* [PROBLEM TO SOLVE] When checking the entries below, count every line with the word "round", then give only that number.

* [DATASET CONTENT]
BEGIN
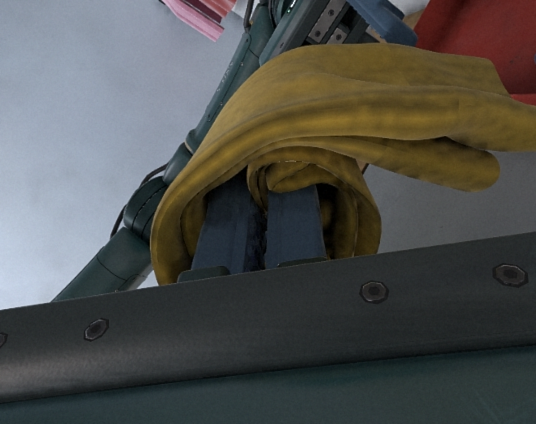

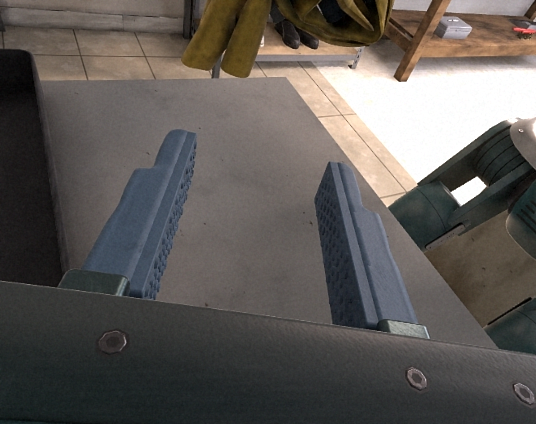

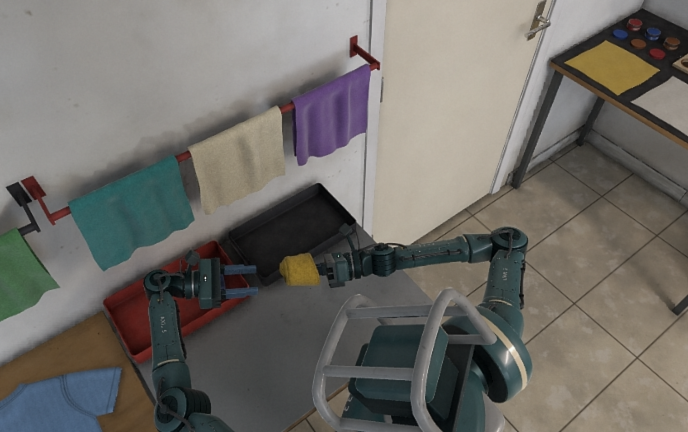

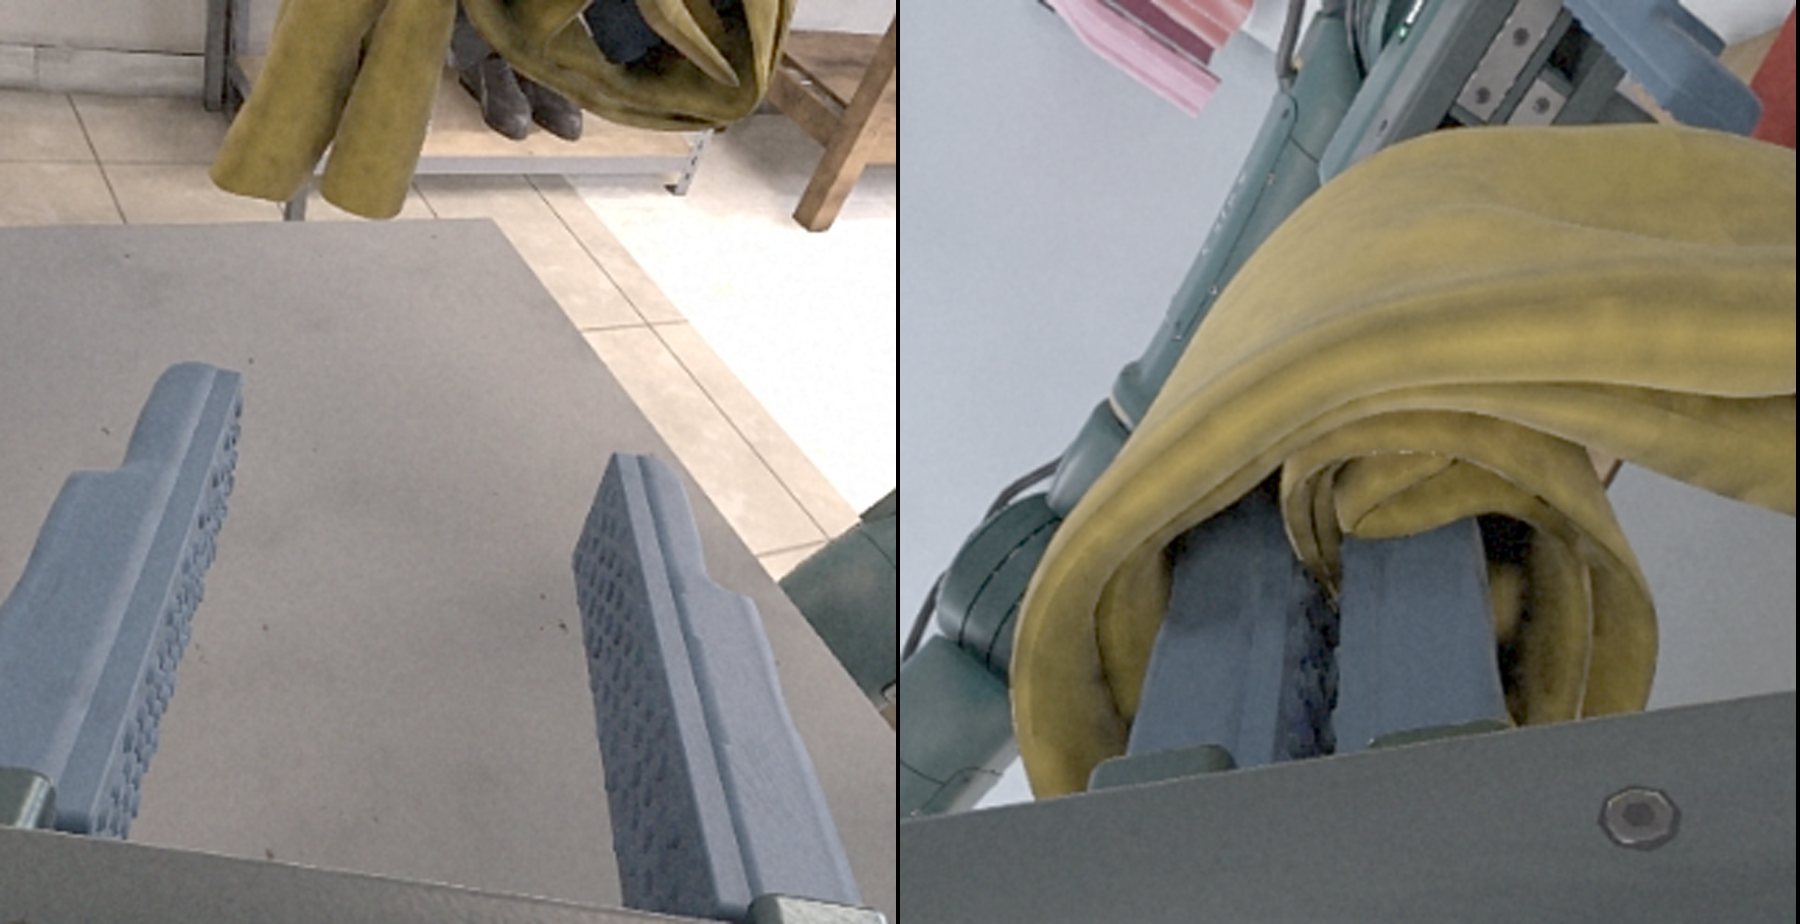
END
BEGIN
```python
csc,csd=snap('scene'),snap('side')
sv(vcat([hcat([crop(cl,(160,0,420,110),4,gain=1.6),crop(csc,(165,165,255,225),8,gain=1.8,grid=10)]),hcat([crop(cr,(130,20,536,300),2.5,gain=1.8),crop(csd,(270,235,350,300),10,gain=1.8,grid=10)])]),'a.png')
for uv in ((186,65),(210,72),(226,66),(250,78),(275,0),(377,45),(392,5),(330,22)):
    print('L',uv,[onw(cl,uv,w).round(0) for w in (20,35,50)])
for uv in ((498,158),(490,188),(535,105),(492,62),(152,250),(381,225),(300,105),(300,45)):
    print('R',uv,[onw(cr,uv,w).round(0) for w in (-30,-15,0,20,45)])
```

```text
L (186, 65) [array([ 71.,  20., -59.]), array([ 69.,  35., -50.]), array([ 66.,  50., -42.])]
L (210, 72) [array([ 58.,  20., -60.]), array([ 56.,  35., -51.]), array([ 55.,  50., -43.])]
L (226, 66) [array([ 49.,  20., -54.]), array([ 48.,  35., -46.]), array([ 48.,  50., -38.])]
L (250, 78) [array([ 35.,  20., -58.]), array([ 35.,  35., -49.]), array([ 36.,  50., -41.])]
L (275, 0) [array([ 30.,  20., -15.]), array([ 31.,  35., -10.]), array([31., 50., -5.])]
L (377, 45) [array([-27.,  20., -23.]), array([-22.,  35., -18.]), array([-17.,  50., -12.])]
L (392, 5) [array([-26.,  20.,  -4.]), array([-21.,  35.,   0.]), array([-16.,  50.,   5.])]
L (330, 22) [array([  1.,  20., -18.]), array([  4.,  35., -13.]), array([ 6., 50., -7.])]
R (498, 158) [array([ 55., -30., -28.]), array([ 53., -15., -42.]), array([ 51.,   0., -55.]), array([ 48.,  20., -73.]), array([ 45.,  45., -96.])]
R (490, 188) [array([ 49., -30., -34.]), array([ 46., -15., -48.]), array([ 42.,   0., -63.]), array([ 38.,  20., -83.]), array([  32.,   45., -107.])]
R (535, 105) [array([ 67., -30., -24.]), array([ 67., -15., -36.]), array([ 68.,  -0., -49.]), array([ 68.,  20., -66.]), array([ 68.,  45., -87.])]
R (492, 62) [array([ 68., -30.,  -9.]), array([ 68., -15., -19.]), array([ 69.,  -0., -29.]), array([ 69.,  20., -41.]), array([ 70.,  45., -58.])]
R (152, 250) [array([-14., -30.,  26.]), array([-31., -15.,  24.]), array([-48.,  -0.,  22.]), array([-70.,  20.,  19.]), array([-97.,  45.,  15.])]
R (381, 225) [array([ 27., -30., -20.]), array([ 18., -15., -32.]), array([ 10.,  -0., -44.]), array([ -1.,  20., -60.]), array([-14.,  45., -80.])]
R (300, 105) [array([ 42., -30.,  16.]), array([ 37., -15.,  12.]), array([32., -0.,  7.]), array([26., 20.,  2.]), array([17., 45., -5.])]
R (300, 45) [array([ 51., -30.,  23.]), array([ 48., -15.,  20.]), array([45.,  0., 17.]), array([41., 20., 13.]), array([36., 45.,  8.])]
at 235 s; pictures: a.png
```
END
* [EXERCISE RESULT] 2